— В клубе небось шляется, полуношница, — сердито сказал отец и поднялся. — Ладно, завтрева приходи. Мы тебе официальный ответ дадим, по всей форме… Бывай.

Отец пожал Андрею руку, неторопливо загасил об сапог окурок и направился в дом. Было слышно, как он кашлял в сенях, звякал кружкой о ведро, пил воду…

Андрей медленно побрел к калитке, отворил ее и тут услышал негромкий насмешливый голос Маши:

— Без меня меня женили…

Андрей увидел Машу, стоявшую у изгороди, остановился в растерянности.

— Ты, никак, свататься приходил? — спросила Маша.

— Приходил…

— И что тебе сказали?

— Кузьма Федорыч согласный… Мы тебя ждали… И мать согласна…

— У меня спросить не мешало бы.

— Че тут спрашивать? Ты про меня все знаешь. Я еще в армию уходил, говорил… Ждал тебя… Кого хошь спроси на деревне, соврать не дадут…

— Так если не люблю я тебя, мне что делать?

— Не знаю… Езжай тогда отсюда… Зачем приехала? — Андрей говорил с трудом, чуть ли не заикался. — А то… Я тебе дом подпалю, ей-богу!

Маша засмеялась. Она зажимала рот рукой, а смех прорывался наружу.

— О, Андрюшенька, уморил!

Андрей секунду стоял неподвижно, потом круто повернулся, быстро пошел в темноту. Сапоги глухо шаркали об дорогу.

Маша вдруг сразу перестала смеяться, лицо стало серьезным и задумчивым…

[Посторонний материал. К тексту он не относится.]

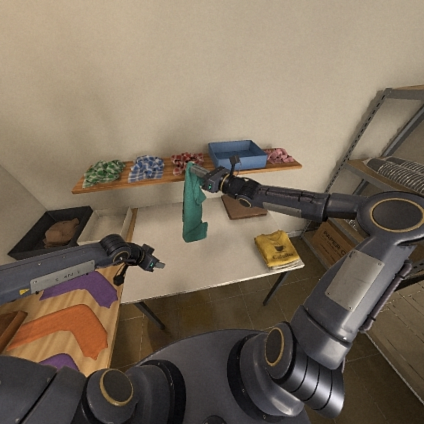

…Пушистая пена переваливала через края корытца, таяла на полу, превращаясь в лужицы.

Маша держала младенца, а Люба двигала чугуны в печи, торопилась.

— Сейчас я его, сейчас!

Ребенок хныкал, взбрыкивал ножками. Маша гладила его по голой спинке, улыбалась.

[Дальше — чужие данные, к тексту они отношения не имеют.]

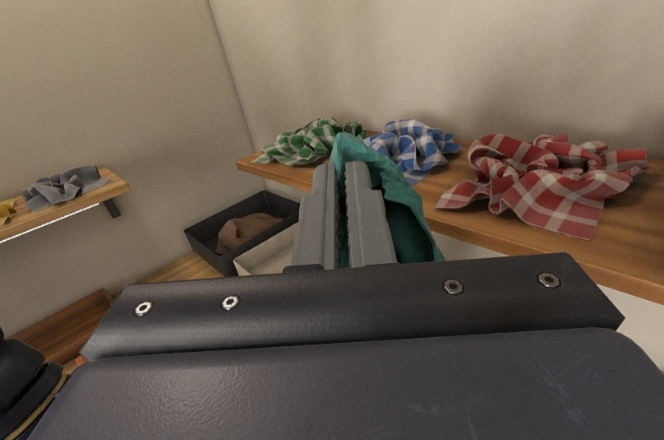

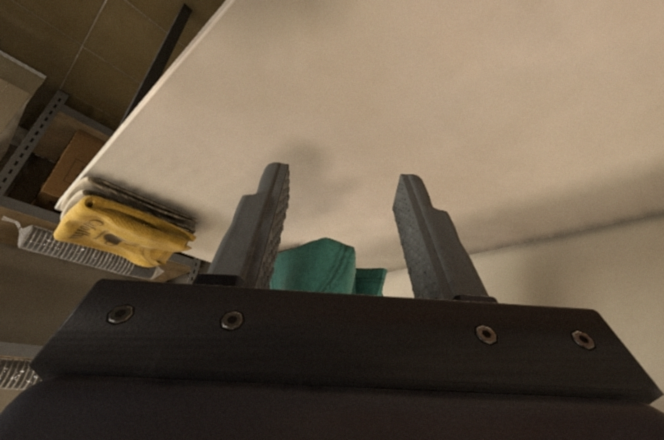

Люба выволокла чугунок, подбавила в корыто горячей воды, стала быстро и ловко намыливать маленького человечка. И говорила между делом:

— А я бы на твоем месте выходила бы, ей-богу! Парень он что надо, все при нем! Не пьет, за юбками не гоняется, Маш.

Маша молчала.

— Я вон по любви замуж выскочила, а проку? Он в армии небось за медсестрами ударяет, а я тут верность, дура, блюду…

— Ты ручки-то ему осторожней выворачивай, — сказала Маша.

— Ничего, крепче вырастет… Лей воды!

Маша зачерпнула из чугуна горячей воды, подбавила туда холодной, стала лить на ребенка. Тот пронзительно заголосил.

— С гуся вода, а с нашего Володеньки — худоба! — смеясь, приговаривала Люба.

Она выхватила его из корыта быстро завернула в полотенце, заходила по комнате.

— Ей-богу, Маш, подумай… Да если б меня так кто любил, я из одной благодарности за него вышла…

Маша молчала. В запертую дверь постучали, дернули за ручку.

— Нельзя! — закричала Люба. — Холоду напустите… Слышь, Маш, а у тебя там, ну, на стройке этой, кто был?

— Нет, — коротко ответила Маша.

— Ей-богу?! — недоверчиво переспросила Люба.

— Ты ребенка укладывай, заревет сейчас.

— Сейчас мы его, крикуна! — Люба метнулась к кровати, одной рукой мгновенно расстелила пеленки. — Неужель никто не ухаживал, Маш?

— Ухаживали… — Маша подняла с полу чугун, поднесла его к печке, продвинула вовнутрь. И, глядя на пышущие жаром переливающиеся уголья, задумчиво добавила: — Ухаживали…

— И чего-нибудь вышло?

— Да так… не вышло. Мне теперь, Люб, все равно. Замуж так замуж. — И Маша засмеялась, и было непонятно, шутит она или говорит всерьез.

…Свадьба гудела по деревне три дня. Собирались гости. Степенные трезвые мужики рассаживались за длинным столом. Окна в доме — нараспашку, и в них заглядывали ребятишки.

— А где ж невеста? — спрашивали Андрея. — И жених что-то невеселый…

— Придет сейчас, — отвечал жених и опускал глаза в пол, — во дворе хозяйничает.

А Маша спряталась на сеновале, зарылась в сено прямо в белом праздничном платье, закрыла лицо руками. Казалось, она плачет.

На сеновал заглянул встревоженный отец, поднялся по шаткой лестнице, огляделся.

— Маш, ты где? Маша? — И наконец увидел ее, ветревожился еще больше. — Ты чего это?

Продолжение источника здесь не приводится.